La cosa no pintaba bien, y el desánimo comenzaba a cundir. Aquella mañana habíamos estado en Diputación esperando en vano ser recibidos. Necesitábamos una subvención para pagar a La Ilustre Efemérides y necesitábamos un poco más de colaboración popular. Pero el pueblo permanecía, como siempre, en indiferencia absoluta hacia las celebraciones, los franceses o los parentescos con los héroes populares. Teniendo en cuenta que el setenta por ciento de la población tenía más de sesenta años, no era de extrañar. Así y todo, el día que Yiya desplegó ante nosotros el programa de Las Jornadas de la Amistad Bicentenaria, Mariano y yo volvimos a animarnos y hasta Casilda exclamó “claro, claro” con un cierto calor.
La cosa duraba dos días, en los que hospedaríamos a una comisión de profesores franceses que darían cuatro conferencias, todas ellas con el común denominador de la concordia. El acto principal consistiría en el abrazo simbólico que Mariano, como alcalde español, se daría con uno de los historiadores franceses (Yiya estuvo buscando un alcalde francés, pero ya estaban todos reservados, nos dijo, para actos de este tipo a lo largo de todo el año). Habría un mercado de época, bailes populares y una pequeña dramatización. En ella, y merced a varias licencias poéticas, la tía abuela de la cuñada del postillón era en realidad la tía carnal de este. Y poco antes de que el muchacho partiera hacia su patriótica misión, le hacía ver en emotivas palabras que algún día franceses y españoles serían pueblos hermanos. El texto del mensaje había sido levemente variado, omitiendo toda referencia a la perfidia francesa y quedaba algo así como “Españoles, la Patria nos reclama. Acudamos todos juntos para que la democracia y la libertad triunfen”. Un encargo ejemplar, aunque no se comprendía muy bien cuál era exactamente la heroicidad del postillón ni qué pintaba en todo eso. Pero lo importante, según nos dijo Yiya, era que se notara la energía femenina y pacificadora de aquella insigne mujer cuyo papel, nos sugirió, debería recaer justamente en su descendiente, qué bestia hermosa…


-Otra mamarrachada -dijo la Barragana una vez que, mirándonos de hito en hito, lo hubo escuchado todo-. Ni ese pelamanillas pisó nunca por aquí, ni mi tatarabuela era su tía ni si lo hubiera sido le hubiera dado otro consejo que el que nos han dado a todos de padres a hijos: “¡Sus y a ellos!”
Estábamos reunidos en el Ayuntamiento con Pedrito el del bar, único empresario de Villapardillos, a quien Mariano intentaba interesar en el tema por sus evidentes implicaciones económicas.
-Ginesa, parece mentira que te importe tan poco tu pueblo -decía en ese momento mi alcalde casi al borde de la desesperación-. Si conseguimos celebrar este bicentenario, comenzará para Villapardillos una nueva era. Vendrían turistas, crearíamos la Ruta del Postillón, Pedrito tendría más clientes y quién sabe si con el tiempo podría ampliar el bar.

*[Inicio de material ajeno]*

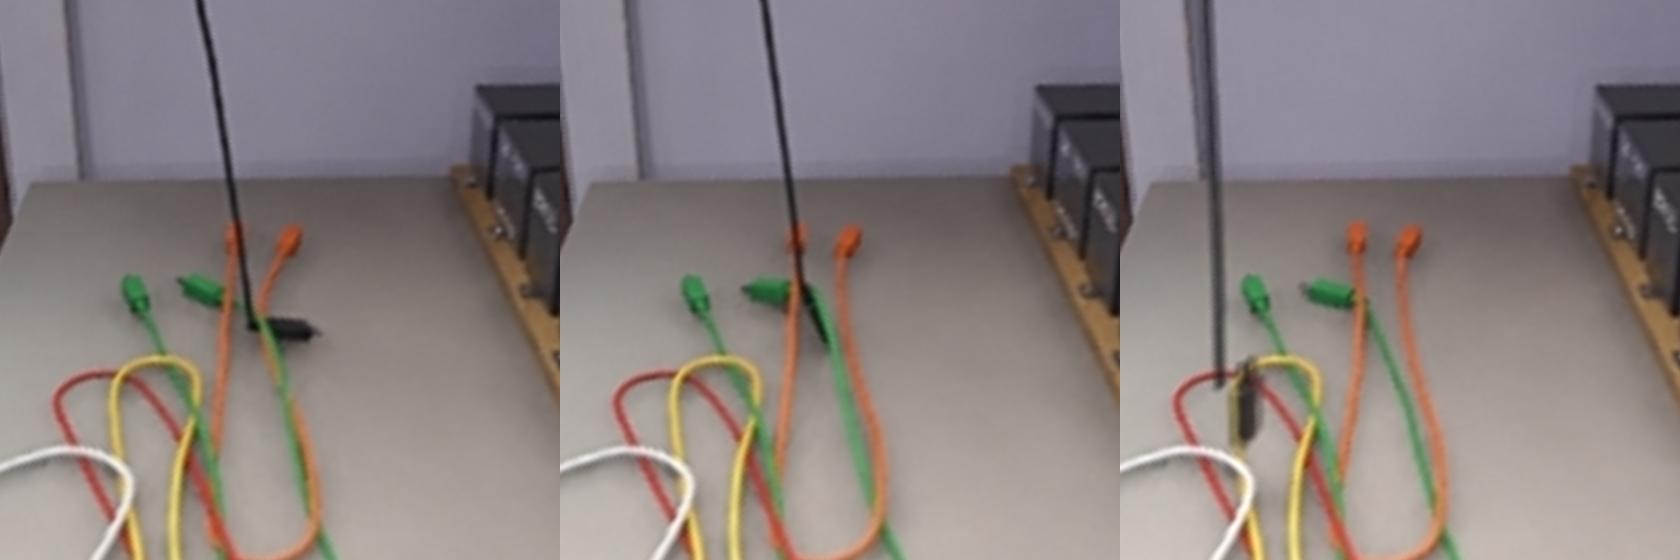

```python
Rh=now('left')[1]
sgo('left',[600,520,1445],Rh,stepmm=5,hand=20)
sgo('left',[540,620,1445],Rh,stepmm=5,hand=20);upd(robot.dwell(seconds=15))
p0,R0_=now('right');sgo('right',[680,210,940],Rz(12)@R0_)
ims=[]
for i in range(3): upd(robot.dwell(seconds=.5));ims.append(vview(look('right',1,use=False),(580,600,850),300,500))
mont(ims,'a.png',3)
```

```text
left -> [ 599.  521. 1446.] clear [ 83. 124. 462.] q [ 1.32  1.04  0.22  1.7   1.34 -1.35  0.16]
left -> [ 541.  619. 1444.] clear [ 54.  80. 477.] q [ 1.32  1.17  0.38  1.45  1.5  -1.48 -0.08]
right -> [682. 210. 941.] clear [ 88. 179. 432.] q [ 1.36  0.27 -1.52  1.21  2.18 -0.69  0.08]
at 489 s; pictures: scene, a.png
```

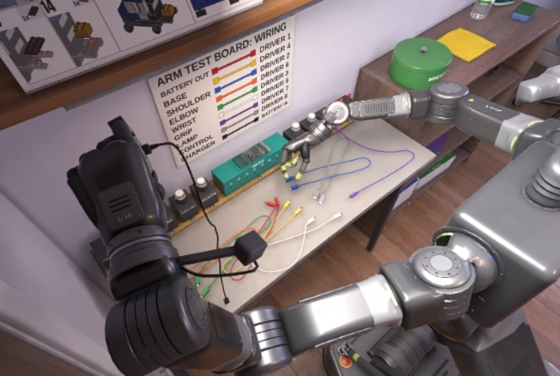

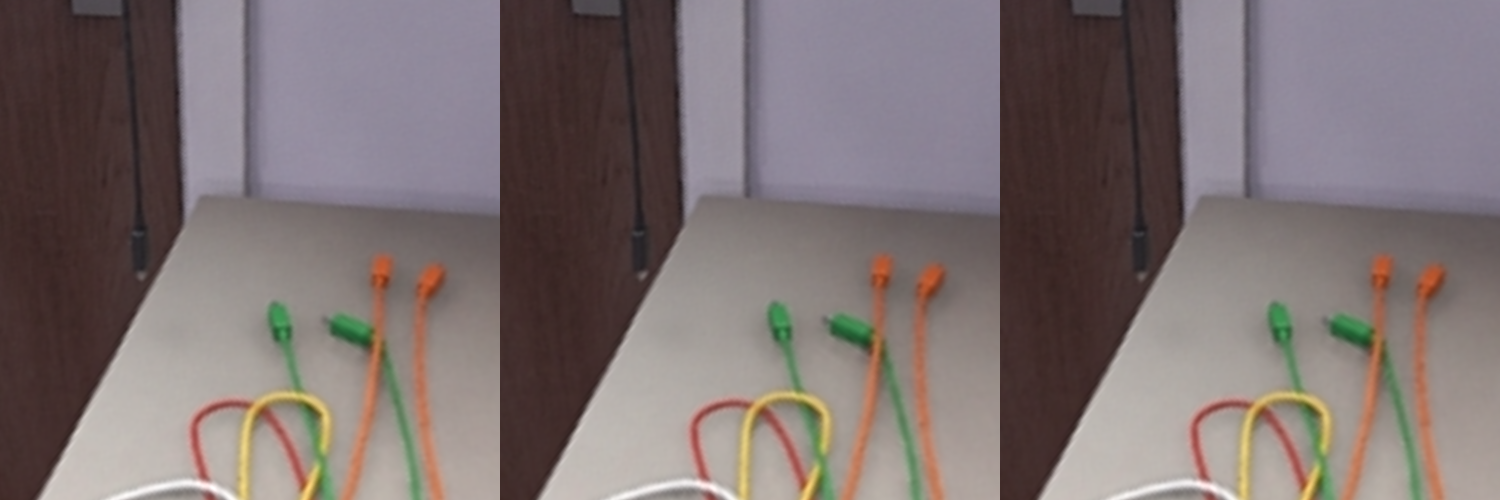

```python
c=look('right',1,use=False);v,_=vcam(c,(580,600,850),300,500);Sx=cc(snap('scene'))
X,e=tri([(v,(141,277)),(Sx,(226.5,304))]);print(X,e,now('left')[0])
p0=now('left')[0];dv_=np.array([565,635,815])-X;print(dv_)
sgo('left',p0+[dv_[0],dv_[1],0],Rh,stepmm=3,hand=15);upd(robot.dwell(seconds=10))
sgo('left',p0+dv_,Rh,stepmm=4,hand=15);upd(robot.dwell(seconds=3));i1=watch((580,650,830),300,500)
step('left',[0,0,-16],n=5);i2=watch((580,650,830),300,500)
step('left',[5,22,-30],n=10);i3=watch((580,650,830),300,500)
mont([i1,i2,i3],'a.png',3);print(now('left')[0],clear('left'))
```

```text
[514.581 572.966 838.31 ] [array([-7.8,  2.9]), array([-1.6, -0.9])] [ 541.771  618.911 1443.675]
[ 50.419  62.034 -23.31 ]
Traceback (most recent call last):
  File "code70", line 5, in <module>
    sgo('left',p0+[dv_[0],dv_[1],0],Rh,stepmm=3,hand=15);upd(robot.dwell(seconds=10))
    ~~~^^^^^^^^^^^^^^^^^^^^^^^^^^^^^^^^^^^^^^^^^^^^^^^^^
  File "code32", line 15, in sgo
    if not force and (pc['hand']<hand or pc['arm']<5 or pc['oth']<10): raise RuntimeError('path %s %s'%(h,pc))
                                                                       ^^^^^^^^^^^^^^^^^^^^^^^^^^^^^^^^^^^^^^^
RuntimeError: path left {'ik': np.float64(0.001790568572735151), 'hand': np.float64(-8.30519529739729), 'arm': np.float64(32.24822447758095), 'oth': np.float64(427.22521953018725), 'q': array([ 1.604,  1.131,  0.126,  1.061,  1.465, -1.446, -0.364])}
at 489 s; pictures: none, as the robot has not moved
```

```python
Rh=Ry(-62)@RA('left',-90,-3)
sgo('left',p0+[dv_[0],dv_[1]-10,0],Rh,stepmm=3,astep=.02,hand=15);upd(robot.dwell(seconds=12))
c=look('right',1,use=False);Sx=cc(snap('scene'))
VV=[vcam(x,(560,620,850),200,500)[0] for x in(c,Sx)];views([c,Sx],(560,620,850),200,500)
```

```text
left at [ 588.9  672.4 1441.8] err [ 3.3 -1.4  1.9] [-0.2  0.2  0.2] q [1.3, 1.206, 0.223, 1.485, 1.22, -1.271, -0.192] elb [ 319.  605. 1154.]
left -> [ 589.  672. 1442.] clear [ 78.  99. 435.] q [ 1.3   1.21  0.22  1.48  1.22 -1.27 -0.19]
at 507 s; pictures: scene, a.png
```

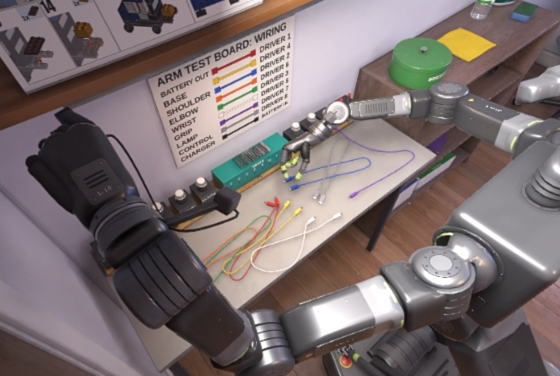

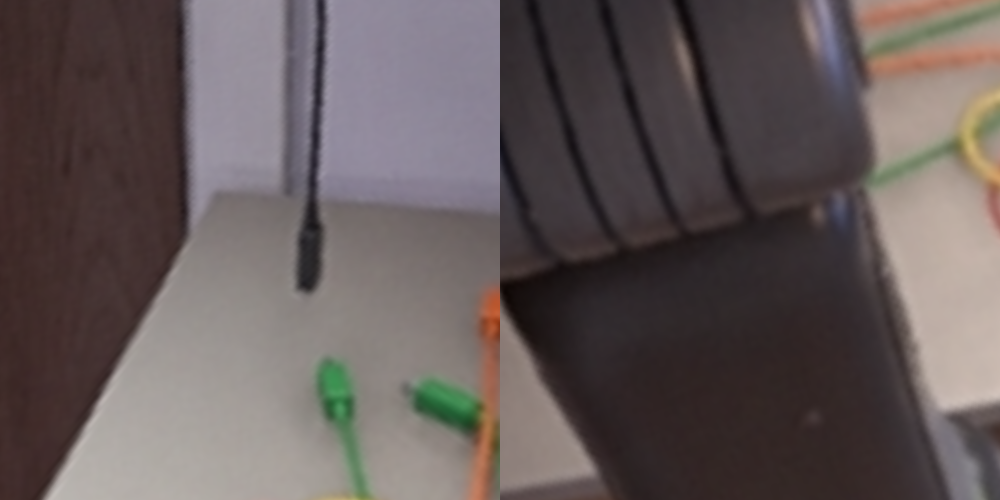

-Ampliarlo o hacer una casa rural, como en Villalinces -añadí yo, mirando con una cierta ansiedad a Pedrito, que no mostraba en su rostro emoción de ninguna clase.
-Anda, una casa rural aquí -reaccionó al fin, sonriendo como ante una broma-… ¿Y a qué va a venir aquí la gente?
-A nada, hijo -le apoyó la Barragana, abanicando su poderoso busto-. Esas son fantasías de este, que tiene la cabeza a pájaros como su padre y su abuelo, si lo sabré yo…
-Ginesa, no me faltes -saltó Mariano, que ya estaba más que amoscado-. No me faltes, que todos tenemos cosas que callar.
Y la reunión acabó cinco minutos más tarde, el tiempo justo para que Mariano sacase a colación a las Barraganas, Ginesa le llamase gañán y Pedrito se evadiese liándose el penúltimo canuto del día. El tipo de situaciones que ponen a prueba mi vocación por el mundo rural.



Quedaba el último paso, tan delicado que ambos lo habíamos ido eludiendo sin decir nada. Pero con el programa del evento hecho, y aunque con Ginesa en contra, ya no había más pretextos para no ir a hablar con el hidalgo.
El hidalgo era, para decirlo pronto, la puerta de la financiación. Y, teniendo en cuenta que, desde hacía ya casi un cuarto de siglo, “financiación” era un concepto que se aunaba al de “subvención” hasta el punto de confundir ambos, el hidalgo era la puerta a la Diputación y a sus riquezas.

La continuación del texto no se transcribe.